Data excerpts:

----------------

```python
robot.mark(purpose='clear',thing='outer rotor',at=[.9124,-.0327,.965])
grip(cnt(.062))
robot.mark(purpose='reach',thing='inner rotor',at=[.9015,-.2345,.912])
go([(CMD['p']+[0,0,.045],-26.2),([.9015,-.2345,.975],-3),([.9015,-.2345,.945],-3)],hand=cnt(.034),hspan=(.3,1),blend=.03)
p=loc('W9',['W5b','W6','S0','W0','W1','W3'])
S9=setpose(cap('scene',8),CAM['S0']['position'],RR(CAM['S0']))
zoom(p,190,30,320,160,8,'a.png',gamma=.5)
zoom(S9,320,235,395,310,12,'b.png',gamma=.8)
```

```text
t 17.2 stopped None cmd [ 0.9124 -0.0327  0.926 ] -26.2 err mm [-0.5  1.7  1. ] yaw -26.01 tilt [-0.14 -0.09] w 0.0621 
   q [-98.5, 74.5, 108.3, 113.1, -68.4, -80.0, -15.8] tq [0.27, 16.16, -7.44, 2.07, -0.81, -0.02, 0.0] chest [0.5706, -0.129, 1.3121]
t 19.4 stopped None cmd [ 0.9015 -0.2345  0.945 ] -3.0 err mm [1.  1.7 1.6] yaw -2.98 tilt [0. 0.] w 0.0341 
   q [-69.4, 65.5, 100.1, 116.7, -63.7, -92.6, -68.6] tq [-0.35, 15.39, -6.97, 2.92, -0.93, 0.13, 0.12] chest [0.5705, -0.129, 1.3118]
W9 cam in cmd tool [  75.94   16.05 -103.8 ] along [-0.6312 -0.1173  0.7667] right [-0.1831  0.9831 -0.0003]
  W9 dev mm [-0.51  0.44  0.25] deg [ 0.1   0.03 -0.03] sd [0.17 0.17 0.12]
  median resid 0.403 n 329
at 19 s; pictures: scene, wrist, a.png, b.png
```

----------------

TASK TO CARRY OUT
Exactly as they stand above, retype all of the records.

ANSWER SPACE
```python
robot.mark(purpose='clear',thing='outer rotor',at=[.9124,-.0327,.965])
grip(cnt(.062))
robot.mark(purpose='reach',thing='inner rotor',at=[.9015,-.2345,.912])
go([(CMD['p']+[0,0,.045],-26.2),([.9015,-.2345,.975],-3),([.9015,-.2345,.945],-3)],hand=cnt(.034),hspan=(.3,1),blend=.03)
p=loc('W9',['W5b','W6','S0','W0','W1','W3'])
S9=setpose(cap('scene',8),CAM['S0']['position'],RR(CAM['S0']))
zoom(p,190,30,320,160,8,'a.png',gamma=.5)
zoom(S9,320,235,395,310,12,'b.png',gamma=.8)
```

```text
t 17.2 stopped None cmd [ 0.9124 -0.0327  0.926 ] -26.2 err mm [-0.5  1.7  1. ] yaw -26.01 tilt [-0.14 -0.09] w 0.0621 
   q [-98.5, 74.5, 108.3, 113.1, -68.4, -80.0, -15.8] tq [0.27, 16.16, -7.44, 2.07, -0.81, -0.02, 0.0] chest [0.5706, -0.129, 1.3121]
t 19.4 stopped None cmd [ 0.9015 -0.2345  0.945 ] -3.0 err mm [1.  1.7 1.6] yaw -2.98 tilt [0. 0.] w 0.0341 
   q [-69.4, 65.5, 100.1, 116.7, -63.7, -92.6, -68.6] tq [-0.35, 15.39, -6.97, 2.92, -0.93, 0.13, 0.12] chest [0.5705, -0.129, 1.3118]
W9 cam in cmd tool [  75.94   16.05 -103.8 ] along [-0.6312 -0.1173  0.7667] right [-0.1831  0.9831 -0.0003]
  W9 dev mm [-0.51  0.44  0.25] deg [ 0.1   0.03 -0.03] sd [0.17 0.17 0.12]
  median resid 0.403 n 329
at 19 s; pictures: scene, wrist, a.png, b.png
```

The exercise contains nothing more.